Since for a uniform distribution of the pull-off forces only a pivoting movement of the pendulum shaft 42 perpendicular to the plane of the sheet 22 to be pulled, i.e. perpendicular to the end face of the stack, the pendulum shaft 42 has at its right end in FIG. 2 a guide shoulder 68 which engages between the two legs 70 of a guide fork 72 (FIG. 1) which causes the pendulum shaft 42 to tilt is prevented about an axis perpendicular to the end face of the stack and only allows the pendulum shaft 42 to oscillate about an axis parallel to the end face of the stack.
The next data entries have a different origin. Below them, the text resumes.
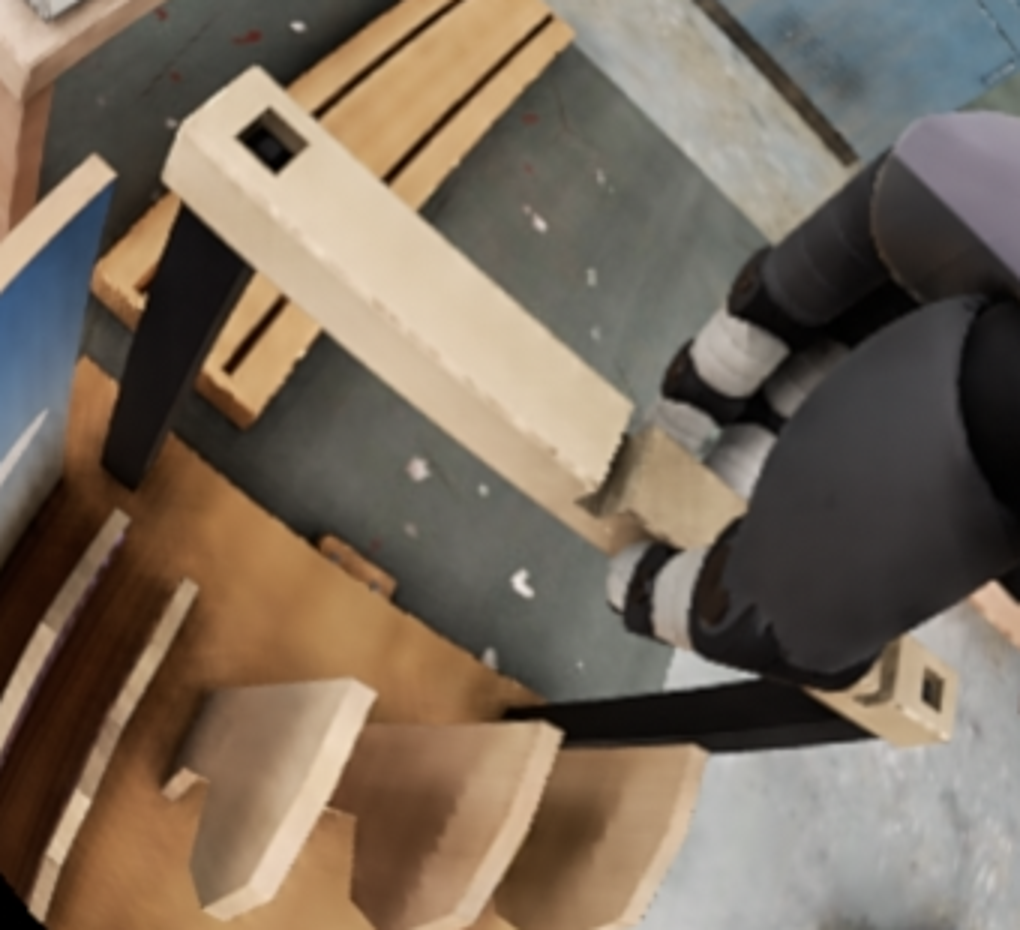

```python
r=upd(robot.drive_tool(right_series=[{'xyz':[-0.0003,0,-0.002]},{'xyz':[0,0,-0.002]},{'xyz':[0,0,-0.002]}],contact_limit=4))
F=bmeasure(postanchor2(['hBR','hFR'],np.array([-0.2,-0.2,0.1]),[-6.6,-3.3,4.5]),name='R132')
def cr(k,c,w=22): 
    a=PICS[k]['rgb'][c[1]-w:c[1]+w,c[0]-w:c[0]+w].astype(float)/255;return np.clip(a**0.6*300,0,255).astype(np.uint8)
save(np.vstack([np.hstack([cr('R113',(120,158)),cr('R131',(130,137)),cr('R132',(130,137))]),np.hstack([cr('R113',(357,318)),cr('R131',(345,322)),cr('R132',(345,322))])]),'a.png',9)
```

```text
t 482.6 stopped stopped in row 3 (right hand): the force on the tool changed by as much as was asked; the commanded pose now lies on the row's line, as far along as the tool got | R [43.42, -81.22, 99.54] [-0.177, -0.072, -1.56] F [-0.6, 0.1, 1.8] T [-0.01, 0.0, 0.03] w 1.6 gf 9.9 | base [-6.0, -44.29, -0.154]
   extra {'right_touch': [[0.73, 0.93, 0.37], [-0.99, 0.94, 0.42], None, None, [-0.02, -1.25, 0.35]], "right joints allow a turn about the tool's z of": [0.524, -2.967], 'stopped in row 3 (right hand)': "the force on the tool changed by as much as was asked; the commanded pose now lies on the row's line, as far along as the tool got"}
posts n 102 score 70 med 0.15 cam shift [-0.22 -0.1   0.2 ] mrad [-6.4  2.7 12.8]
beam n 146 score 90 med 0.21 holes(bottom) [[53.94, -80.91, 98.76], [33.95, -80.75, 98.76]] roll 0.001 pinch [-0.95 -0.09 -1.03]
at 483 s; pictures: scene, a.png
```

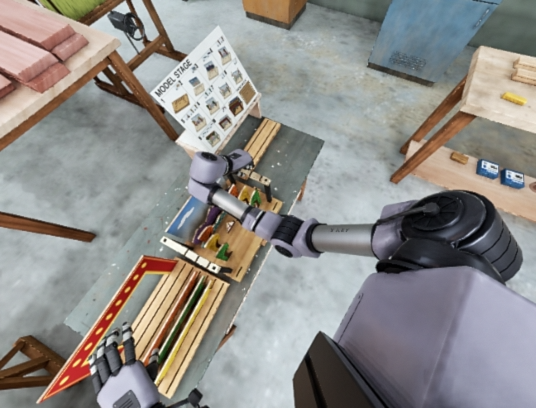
The guide fork 72 is fastened to a support 74 which is rigidly connected to the frame of the separating module 10 and which is indicated schematically in FIG.

Claims

Patent claims

1. Output device for sheet material, in particular notes of value, comprising a storage container (14) for a stack of sheets (12), a removal and singling device associated with the storage container (14) with at least two for contacting the sheet (22) to be removed in each case of the sheet stack (12) and take-off rollers (18) which are arranged at an axial distance from one another, and a pendulum shaft (42) which carries the take-off rollers (18) and is parallel to the sheet plane and which is formed by a tubular body which is in its The central section is supported by means of a universal joint (48) on a drive shaft (20) passing through it in the longitudinal direction with radial play and is connected to it in a rotationally fixed manner, the drive shaft (20) being mounted in bearings which are stationary relative to the storage container (14) is characterized by the fact that the hollow body is adjustable between legs (70) of a guide fork (72) directed perpendicular to the sheet plane ar is led.

2. Output device according to claim ¹ , characterized ge indicates that the inner diameter of the hollow body starting from the universal joint _. (48) continuously enlarged in both axial directions outwards.

3. Output device according to claim 1 or ² , characterized in that the universal joint (48) comprises a bearing shaft (50) fixedly connected to the drive shaft (20), in the surface of which axially parallel grooves (54) are formed, and in that the hollow body of the bearing ball (50) has associated spherical-shell-shaped bearing surfaces (56), in the area of which pins (62) are arranged, each with an outer surface curved around its longitudinal axis, for engagement in the grooves (54) of the bearing ball (50).

4. trigger device according to one of claims l to

3, characterized in that three take-off rollers (18) are provided, the middle take-off roller being arranged symmetrically with respect to the pendulum axis.

5. Output device according to one of claims 1 to

4, characterized in that the hollow body forming the pendulum shaft (42) is divided into two halves with a parting plane containing the shaft axis, which are held together by the elastic surfaces (46) forming the running surfaces of the pressure rollers (18).